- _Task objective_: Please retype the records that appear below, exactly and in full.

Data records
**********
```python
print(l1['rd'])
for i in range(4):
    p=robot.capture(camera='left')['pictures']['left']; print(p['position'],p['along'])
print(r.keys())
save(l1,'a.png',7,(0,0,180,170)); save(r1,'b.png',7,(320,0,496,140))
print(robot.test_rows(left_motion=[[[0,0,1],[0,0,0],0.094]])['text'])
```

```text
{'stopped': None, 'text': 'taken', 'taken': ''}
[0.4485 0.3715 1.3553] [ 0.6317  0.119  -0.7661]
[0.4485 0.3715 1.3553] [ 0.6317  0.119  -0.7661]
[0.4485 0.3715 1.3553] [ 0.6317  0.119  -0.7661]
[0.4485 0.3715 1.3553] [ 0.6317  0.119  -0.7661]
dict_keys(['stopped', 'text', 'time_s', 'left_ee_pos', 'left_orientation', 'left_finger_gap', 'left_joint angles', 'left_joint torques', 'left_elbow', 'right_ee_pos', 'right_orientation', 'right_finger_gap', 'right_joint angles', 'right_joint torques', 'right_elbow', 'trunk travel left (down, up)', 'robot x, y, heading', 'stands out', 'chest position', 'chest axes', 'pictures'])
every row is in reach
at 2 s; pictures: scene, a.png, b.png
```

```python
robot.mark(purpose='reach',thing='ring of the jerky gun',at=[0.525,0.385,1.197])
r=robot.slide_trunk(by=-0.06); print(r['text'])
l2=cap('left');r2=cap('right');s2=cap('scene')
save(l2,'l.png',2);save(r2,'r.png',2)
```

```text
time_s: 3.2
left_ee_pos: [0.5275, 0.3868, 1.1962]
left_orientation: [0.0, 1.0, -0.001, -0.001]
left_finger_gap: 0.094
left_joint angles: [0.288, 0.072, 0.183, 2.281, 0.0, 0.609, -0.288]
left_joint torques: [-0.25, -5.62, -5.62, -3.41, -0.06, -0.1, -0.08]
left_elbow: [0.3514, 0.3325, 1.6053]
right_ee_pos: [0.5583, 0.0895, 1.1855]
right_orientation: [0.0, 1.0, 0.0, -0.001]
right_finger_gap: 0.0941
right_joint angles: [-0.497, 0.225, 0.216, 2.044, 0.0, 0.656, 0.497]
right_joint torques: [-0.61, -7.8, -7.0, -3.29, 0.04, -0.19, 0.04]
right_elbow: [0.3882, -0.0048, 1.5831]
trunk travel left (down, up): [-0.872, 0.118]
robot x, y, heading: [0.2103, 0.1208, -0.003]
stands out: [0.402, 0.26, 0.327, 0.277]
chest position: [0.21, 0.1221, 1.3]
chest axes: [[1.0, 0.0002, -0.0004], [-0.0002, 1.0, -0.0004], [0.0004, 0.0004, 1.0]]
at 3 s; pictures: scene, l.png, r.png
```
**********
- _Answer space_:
```python
print(l1['rd'])
for i in range(4):
    p=robot.capture(camera='left')['pictures']['left']; print(p['position'],p['along'])
print(r.keys())
save(l1,'a.png',7,(0,0,180,170)); save(r1,'b.png',7,(320,0,496,140))
print(robot.test_rows(left_motion=[[[0,0,1],[0,0,0],0.094]])['text'])
```

```text
{'stopped': None, 'text': 'taken', 'taken': ''}
[0.4485 0.3715 1.3553] [ 0.6317  0.119  -0.7661]
[0.4485 0.3715 1.3553] [ 0.6317  0.119  -0.7661]
[0.4485 0.3715 1.3553] [ 0.6317  0.119  -0.7661]
[0.4485 0.3715 1.3553] [ 0.6317  0.119  -0.7661]
dict_keys(['stopped', 'text', 'time_s', 'left_ee_pos', 'left_orientation', 'left_finger_gap', 'left_joint angles', 'left_joint torques', 'left_elbow', 'right_ee_pos', 'right_orientation', 'right_finger_gap', 'right_joint angles', 'right_joint torques', 'right_elbow', 'trunk travel left (down, up)', 'robot x, y, heading', 'stands out', 'chest position', 'chest axes', 'pictures'])
every row is in reach
at 2 s; pictures: scene, a.png, b.png
```

```python
robot.mark(purpose='reach',thing='ring of the jerky gun',at=[0.525,0.385,1.197])
r=robot.slide_trunk(by=-0.06); print(r['text'])
l2=cap('left');r2=cap('right');s2=cap('scene')
save(l2,'l.png',2);save(r2,'r.png',2)
```

```text
time_s: 3.2
left_ee_pos: [0.5275, 0.3868, 1.1962]
left_orientation: [0.0, 1.0, -0.001, -0.001]
left_finger_gap: 0.094
left_joint angles: [0.288, 0.072, 0.183, 2.281, 0.0, 0.609, -0.288]
left_joint torques: [-0.25, -5.62, -5.62, -3.41, -0.06, -0.1, -0.08]
left_elbow: [0.3514, 0.3325, 1.6053]
right_ee_pos: [0.5583, 0.0895, 1.1855]
right_orientation: [0.0, 1.0, 0.0, -0.001]
right_finger_gap: 0.0941
right_joint angles: [-0.497, 0.225, 0.216, 2.044, 0.0, 0.656, 0.497]
right_joint torques: [-0.61, -7.8, -7.0, -3.29, 0.04, -0.19, 0.04]
right_elbow: [0.3882, -0.0048, 1.5831]
trunk travel left (down, up): [-0.872, 0.118]
robot x, y, heading: [0.2103, 0.1208, -0.003]
stands out: [0.402, 0.26, 0.327, 0.277]
chest position: [0.21, 0.1221, 1.3]
chest axes: [[1.0, 0.0002, -0.0004], [-0.0002, 1.0, -0.0004], [0.0004, 0.0004, 1.0]]
at 3 s; pictures: scene, l.png, r.png
```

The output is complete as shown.